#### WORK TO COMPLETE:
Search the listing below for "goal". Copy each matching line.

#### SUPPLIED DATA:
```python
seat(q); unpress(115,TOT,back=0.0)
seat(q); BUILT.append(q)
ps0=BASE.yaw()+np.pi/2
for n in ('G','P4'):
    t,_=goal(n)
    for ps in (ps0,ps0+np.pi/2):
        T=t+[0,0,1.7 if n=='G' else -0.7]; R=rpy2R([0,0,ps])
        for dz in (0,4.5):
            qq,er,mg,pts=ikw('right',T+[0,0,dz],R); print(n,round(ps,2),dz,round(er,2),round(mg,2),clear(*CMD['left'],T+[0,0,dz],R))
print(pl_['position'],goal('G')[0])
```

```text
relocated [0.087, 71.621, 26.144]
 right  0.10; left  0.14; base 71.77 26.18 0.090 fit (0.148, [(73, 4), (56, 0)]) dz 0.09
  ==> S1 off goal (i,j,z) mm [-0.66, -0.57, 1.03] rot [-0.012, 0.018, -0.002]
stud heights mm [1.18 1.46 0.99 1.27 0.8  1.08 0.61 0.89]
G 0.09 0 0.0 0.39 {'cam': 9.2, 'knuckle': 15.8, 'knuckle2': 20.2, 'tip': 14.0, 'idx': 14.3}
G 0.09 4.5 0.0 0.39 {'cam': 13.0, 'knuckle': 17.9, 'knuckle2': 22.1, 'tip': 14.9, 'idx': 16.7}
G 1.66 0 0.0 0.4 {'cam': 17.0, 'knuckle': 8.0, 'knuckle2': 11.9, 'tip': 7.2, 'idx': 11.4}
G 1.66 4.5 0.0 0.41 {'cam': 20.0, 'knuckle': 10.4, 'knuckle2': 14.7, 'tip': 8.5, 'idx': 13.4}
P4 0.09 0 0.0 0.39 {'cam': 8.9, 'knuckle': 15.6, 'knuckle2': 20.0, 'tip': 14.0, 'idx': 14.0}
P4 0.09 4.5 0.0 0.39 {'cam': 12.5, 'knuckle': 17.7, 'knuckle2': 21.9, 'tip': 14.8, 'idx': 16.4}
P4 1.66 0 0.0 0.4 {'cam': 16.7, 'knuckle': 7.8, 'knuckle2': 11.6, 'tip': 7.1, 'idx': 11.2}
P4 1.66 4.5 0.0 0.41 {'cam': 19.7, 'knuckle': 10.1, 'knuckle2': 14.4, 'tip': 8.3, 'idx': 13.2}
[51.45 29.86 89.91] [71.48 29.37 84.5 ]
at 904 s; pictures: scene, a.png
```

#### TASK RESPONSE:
    t,_=goal(n)
print(pl_['position'],goal('G')[0])
  ==> S1 off goal (i,j,z) mm [-0.66, -0.57, 1.03] rot [-0.012, 0.018, -0.002]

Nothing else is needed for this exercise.